President De la Madrid ordered Finance Minister Jesus Silva Herzog to contact finance agencies abroad, including the International Monetary Fund and the International Development Bank, to find financing.

Mexico’s foreign debt already is a staggering $96 million, and falling prices for oil, Mexico’s principal export, have made it even more difficult for the government to devise programs to repay the debt.

As yet, there has been no official estimate of damage caused by the quake, but no one doubts that it will run into the hundreds of millions of dollars. One insurance company, Nacional Provincial, has received 600 claims for damage estimated to total $37.5 million.

Help From Abroad

Emergency help continued to pour in from the international community.
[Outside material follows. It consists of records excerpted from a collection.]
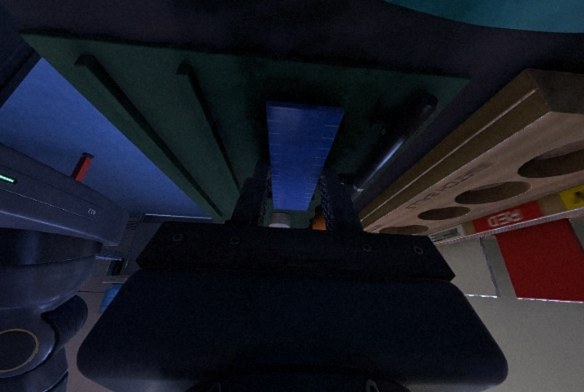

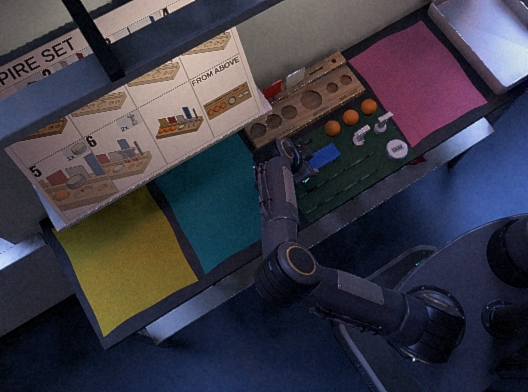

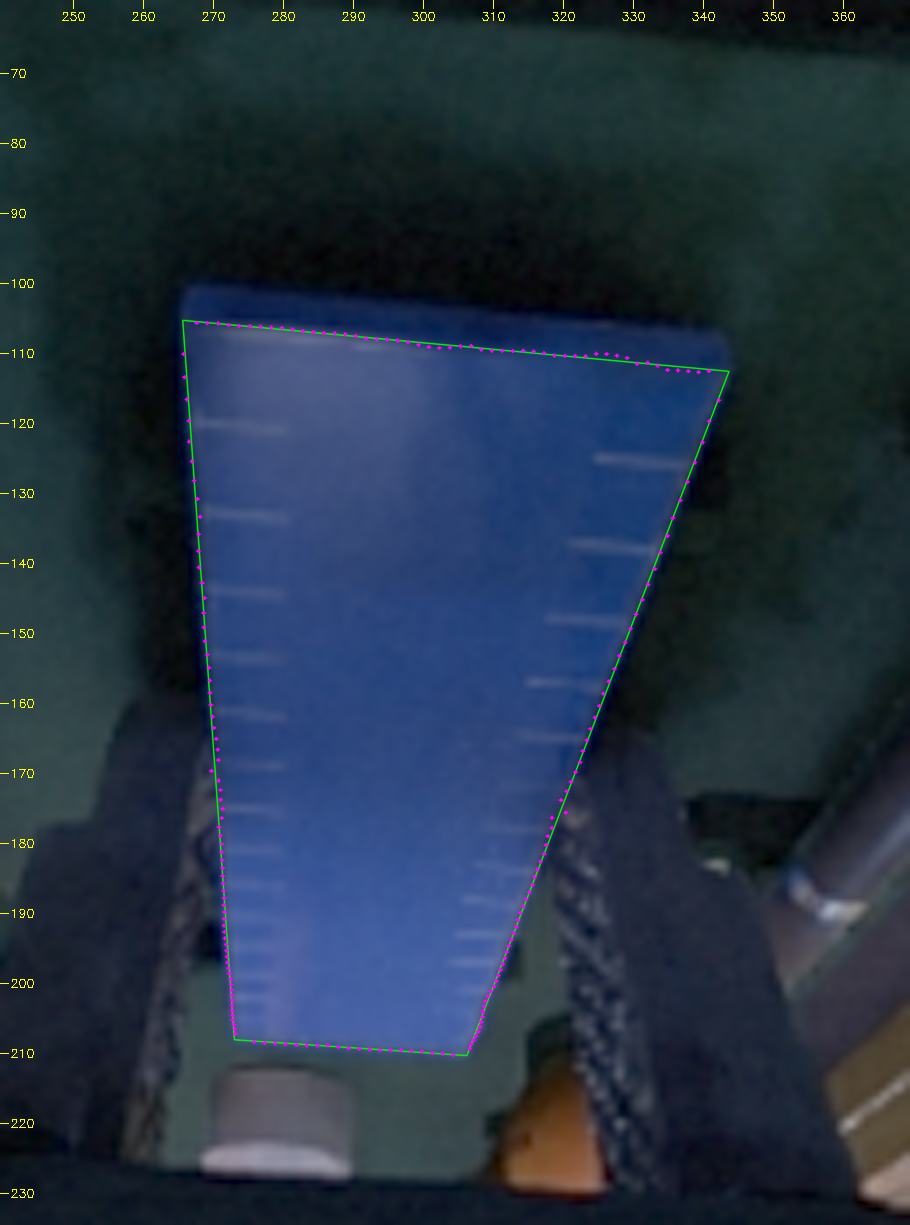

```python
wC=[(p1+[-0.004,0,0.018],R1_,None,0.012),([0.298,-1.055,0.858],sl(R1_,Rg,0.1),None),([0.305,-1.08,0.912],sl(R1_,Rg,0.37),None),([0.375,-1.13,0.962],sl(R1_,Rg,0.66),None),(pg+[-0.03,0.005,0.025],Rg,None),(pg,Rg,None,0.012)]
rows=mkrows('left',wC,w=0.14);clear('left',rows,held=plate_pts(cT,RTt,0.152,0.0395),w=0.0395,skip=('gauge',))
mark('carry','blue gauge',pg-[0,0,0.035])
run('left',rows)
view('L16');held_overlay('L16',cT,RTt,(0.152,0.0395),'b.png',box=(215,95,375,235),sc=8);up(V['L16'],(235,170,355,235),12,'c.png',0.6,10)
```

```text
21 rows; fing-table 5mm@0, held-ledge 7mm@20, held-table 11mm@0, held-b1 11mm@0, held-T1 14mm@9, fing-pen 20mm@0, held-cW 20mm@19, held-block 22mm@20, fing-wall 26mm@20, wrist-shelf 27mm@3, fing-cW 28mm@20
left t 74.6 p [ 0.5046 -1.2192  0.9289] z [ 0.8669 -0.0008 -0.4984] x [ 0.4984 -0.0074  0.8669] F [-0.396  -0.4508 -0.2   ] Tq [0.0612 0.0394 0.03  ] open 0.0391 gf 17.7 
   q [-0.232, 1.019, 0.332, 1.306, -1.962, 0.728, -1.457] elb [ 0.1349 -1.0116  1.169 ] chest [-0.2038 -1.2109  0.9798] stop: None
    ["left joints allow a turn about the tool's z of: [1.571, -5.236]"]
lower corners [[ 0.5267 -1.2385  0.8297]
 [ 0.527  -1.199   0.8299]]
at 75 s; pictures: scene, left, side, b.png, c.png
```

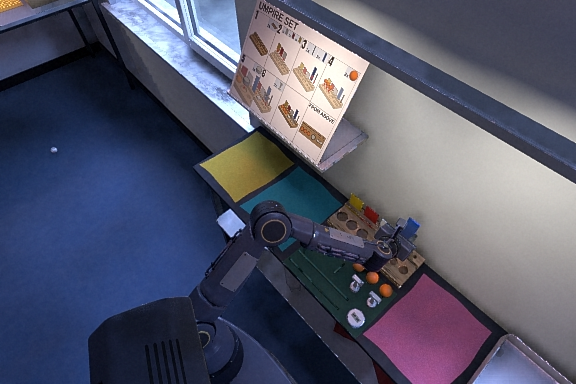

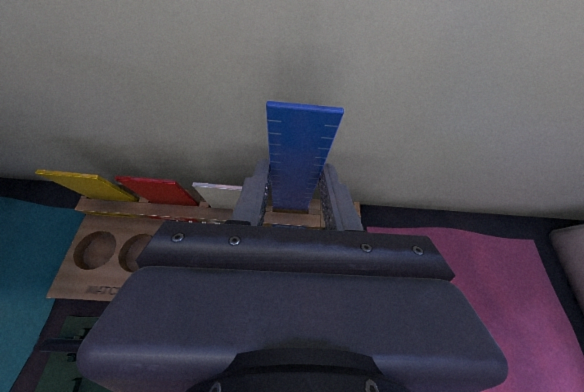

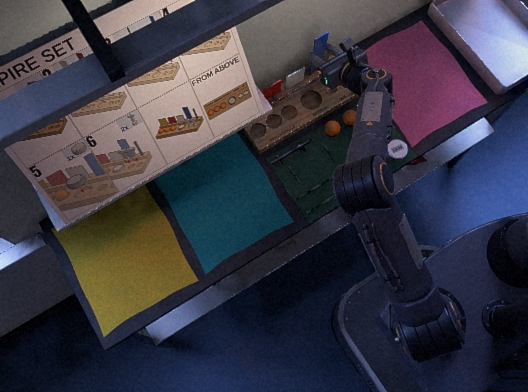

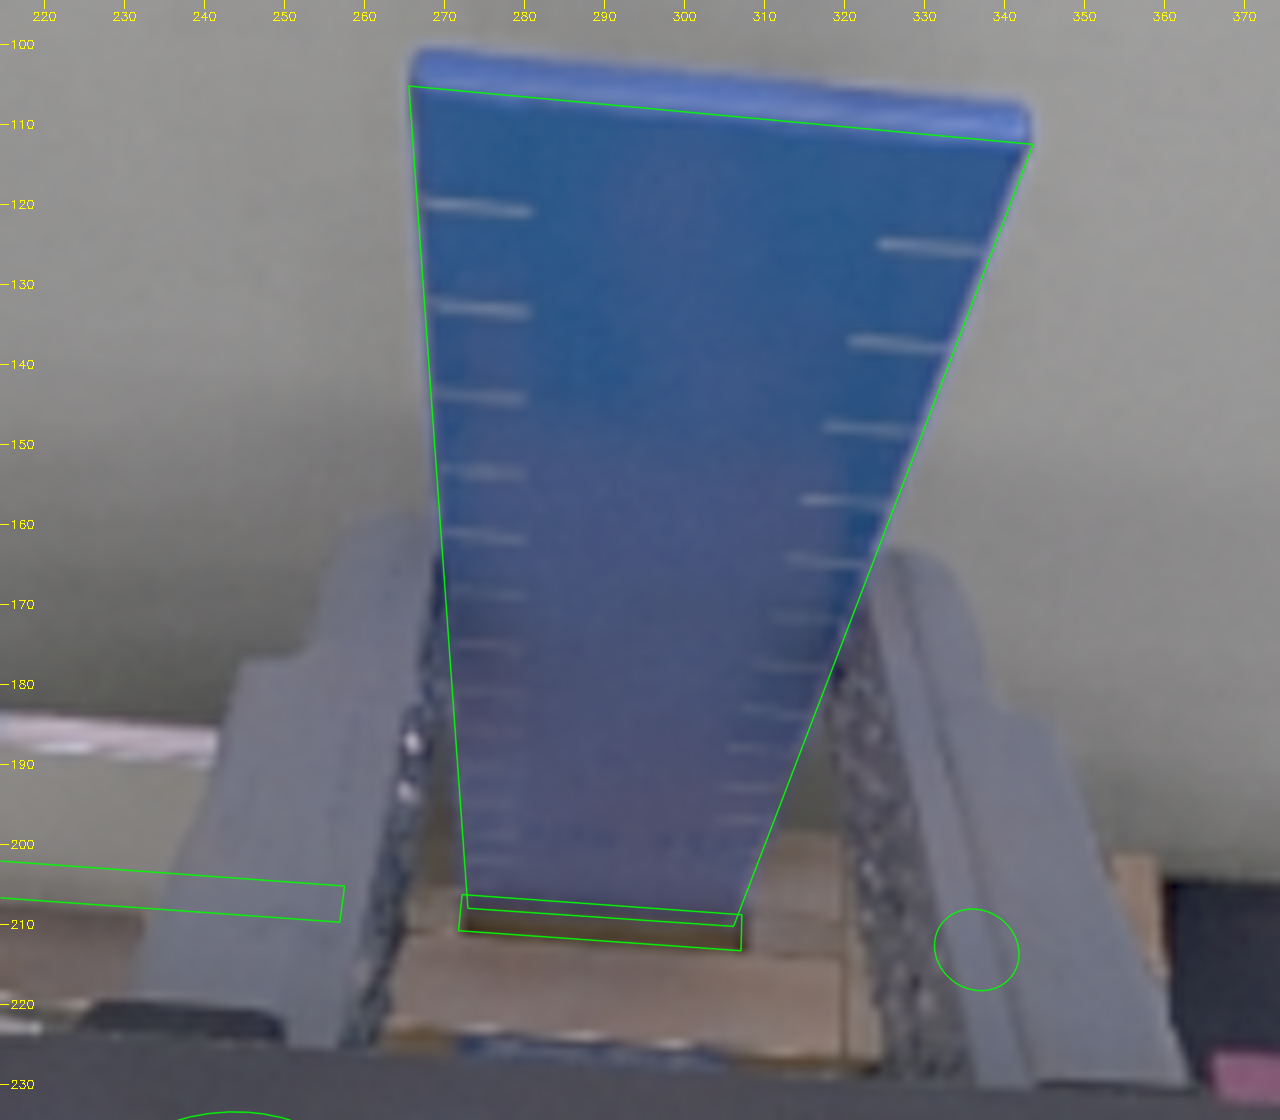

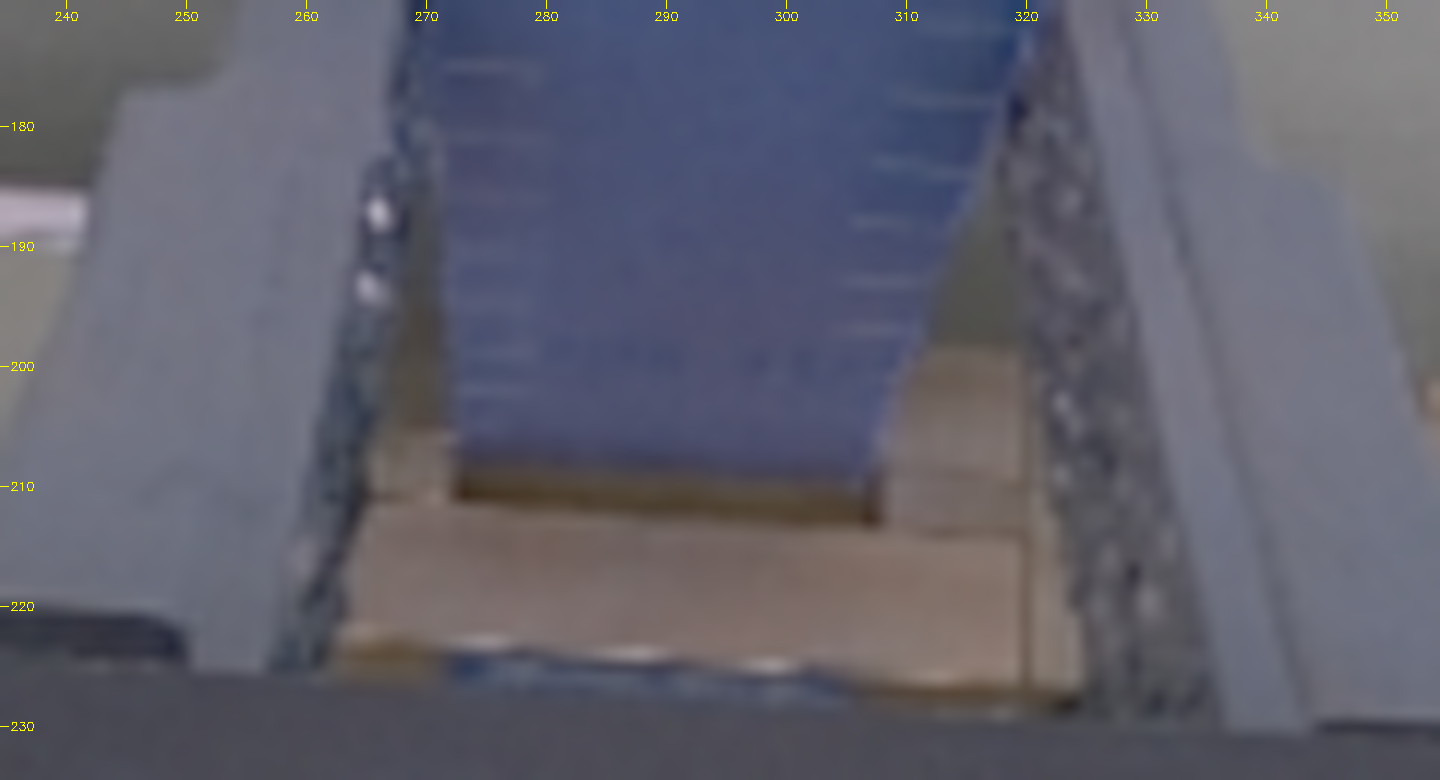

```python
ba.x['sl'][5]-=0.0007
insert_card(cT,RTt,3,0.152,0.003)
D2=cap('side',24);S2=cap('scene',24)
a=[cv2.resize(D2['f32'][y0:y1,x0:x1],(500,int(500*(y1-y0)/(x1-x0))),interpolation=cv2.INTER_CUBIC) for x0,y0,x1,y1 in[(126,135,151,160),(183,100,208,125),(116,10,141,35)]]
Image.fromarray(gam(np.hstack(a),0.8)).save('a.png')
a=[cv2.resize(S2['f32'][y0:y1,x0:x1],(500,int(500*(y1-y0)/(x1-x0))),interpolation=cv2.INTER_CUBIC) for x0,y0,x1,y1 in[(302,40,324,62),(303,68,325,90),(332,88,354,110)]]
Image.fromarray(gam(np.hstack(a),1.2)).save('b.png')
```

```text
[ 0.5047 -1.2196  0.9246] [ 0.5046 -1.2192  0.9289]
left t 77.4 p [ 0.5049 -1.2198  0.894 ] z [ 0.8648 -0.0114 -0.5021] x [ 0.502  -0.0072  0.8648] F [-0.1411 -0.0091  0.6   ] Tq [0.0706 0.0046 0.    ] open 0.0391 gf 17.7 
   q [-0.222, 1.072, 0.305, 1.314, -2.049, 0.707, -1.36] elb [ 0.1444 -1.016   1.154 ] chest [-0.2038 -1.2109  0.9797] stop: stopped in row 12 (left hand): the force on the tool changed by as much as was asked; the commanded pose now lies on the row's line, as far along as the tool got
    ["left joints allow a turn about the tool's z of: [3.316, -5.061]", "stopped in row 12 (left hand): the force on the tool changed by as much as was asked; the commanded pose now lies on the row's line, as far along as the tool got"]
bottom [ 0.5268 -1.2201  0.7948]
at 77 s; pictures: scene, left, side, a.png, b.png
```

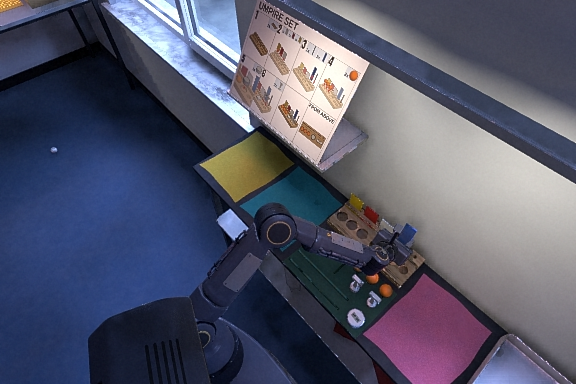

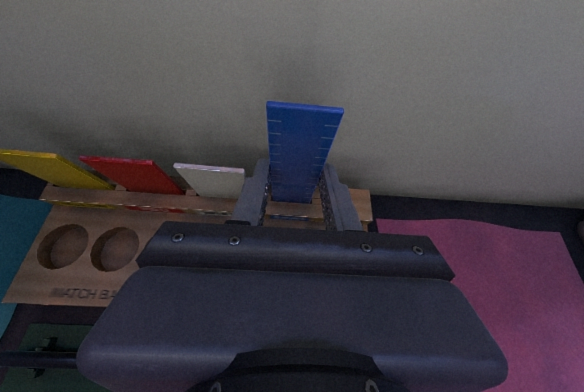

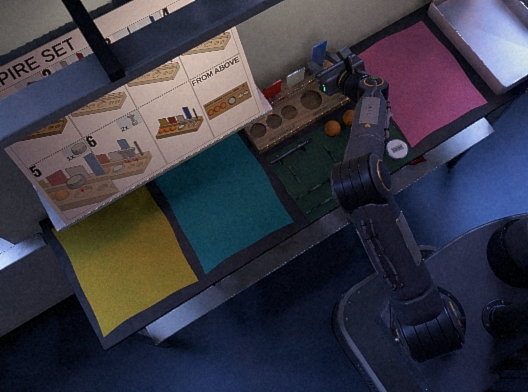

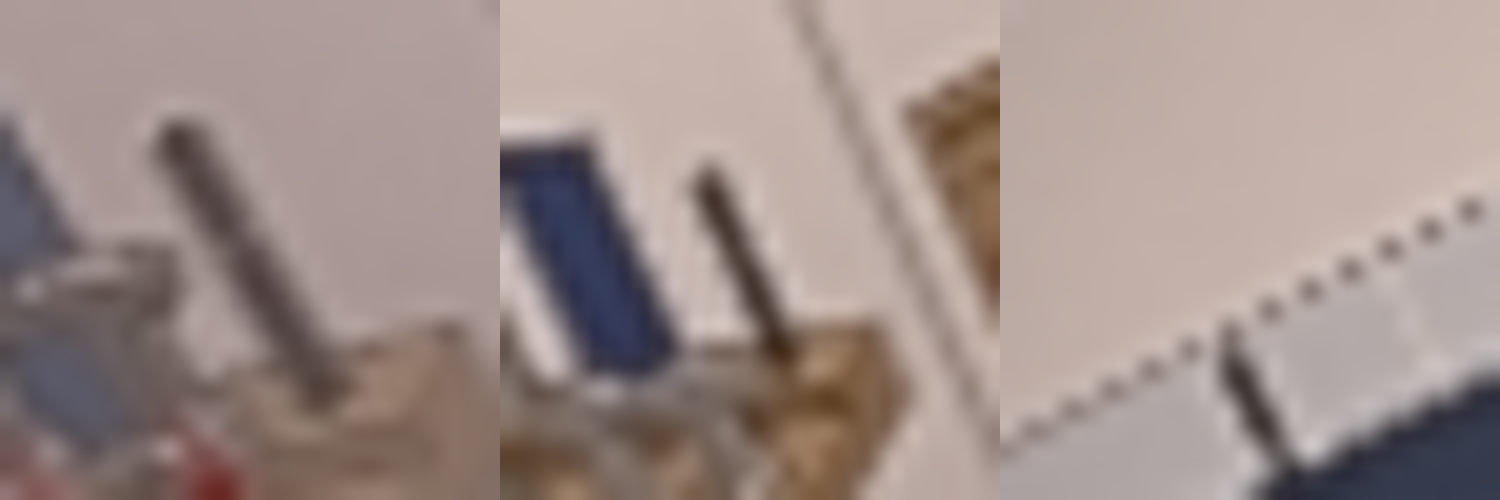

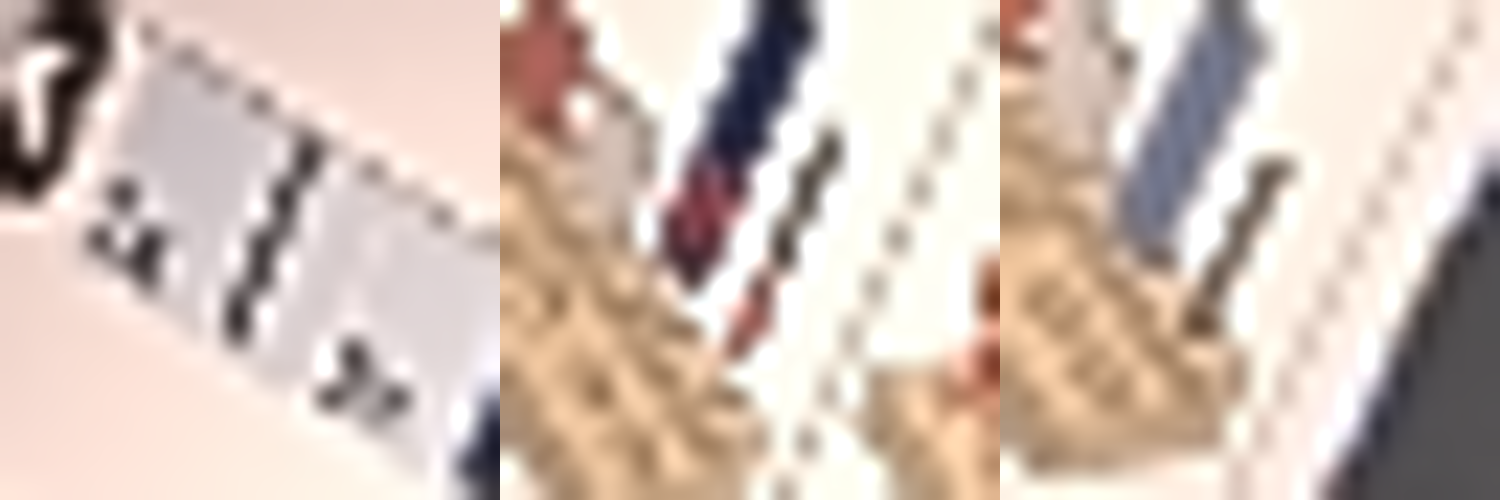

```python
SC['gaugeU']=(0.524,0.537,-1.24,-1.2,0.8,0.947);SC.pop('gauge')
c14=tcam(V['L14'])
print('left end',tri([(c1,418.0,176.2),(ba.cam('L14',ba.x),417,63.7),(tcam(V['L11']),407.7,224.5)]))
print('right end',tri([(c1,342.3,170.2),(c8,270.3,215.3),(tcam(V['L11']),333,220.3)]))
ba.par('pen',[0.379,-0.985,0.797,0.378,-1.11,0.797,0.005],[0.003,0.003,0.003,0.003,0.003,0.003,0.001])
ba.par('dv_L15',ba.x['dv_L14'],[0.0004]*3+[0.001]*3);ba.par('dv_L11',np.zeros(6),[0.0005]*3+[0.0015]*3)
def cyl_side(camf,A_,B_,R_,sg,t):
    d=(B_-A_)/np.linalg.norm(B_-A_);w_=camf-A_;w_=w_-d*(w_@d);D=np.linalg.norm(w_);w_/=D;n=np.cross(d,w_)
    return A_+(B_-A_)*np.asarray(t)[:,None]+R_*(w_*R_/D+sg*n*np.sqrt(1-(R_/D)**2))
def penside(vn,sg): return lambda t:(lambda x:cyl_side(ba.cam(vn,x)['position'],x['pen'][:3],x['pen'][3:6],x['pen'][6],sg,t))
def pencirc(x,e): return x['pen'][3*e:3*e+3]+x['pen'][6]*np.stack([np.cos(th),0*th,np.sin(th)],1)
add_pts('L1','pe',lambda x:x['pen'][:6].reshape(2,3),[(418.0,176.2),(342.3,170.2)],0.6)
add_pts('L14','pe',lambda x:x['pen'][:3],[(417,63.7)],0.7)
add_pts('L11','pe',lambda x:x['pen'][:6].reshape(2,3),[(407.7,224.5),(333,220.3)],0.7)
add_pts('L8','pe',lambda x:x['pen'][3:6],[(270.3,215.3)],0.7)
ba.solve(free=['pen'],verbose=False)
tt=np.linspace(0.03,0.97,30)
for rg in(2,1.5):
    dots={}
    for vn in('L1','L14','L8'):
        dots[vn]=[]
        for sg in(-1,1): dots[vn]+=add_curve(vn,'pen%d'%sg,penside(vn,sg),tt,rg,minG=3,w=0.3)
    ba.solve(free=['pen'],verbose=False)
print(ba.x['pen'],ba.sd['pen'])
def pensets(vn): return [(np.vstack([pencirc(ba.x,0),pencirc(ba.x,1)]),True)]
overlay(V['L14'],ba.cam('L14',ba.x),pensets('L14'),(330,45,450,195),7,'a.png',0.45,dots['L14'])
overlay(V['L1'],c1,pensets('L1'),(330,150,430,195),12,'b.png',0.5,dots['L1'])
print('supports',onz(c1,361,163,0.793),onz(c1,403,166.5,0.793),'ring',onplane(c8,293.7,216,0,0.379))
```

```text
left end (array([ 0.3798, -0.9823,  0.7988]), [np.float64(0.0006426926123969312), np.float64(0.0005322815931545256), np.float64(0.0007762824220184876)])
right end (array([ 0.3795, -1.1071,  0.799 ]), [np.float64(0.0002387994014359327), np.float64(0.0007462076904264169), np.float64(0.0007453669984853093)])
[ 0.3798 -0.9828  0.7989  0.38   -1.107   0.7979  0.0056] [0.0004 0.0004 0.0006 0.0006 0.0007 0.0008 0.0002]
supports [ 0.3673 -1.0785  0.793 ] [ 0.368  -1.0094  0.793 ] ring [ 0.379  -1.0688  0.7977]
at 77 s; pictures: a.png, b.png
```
More than 50 flights, carrying about 2,000 tons of medicine, equipment, vehicles and other supplies, had arrived as of Tuesday.

In New York, the 159-nation U.N. General Assembly interrupted its work to unanimously adopt a call on all states to contribute generously to Mexico’s relief and reconstruction effort. Foreign Minister Bernardo Sepulveda, attending the session, thanked the assembly for its action.

In Geneva, the League of Red Cross Societies reported that 20 Western nations have so far contributed nearly $2.6 million in cash and supplies to the Red Cross for Mexican quake victims.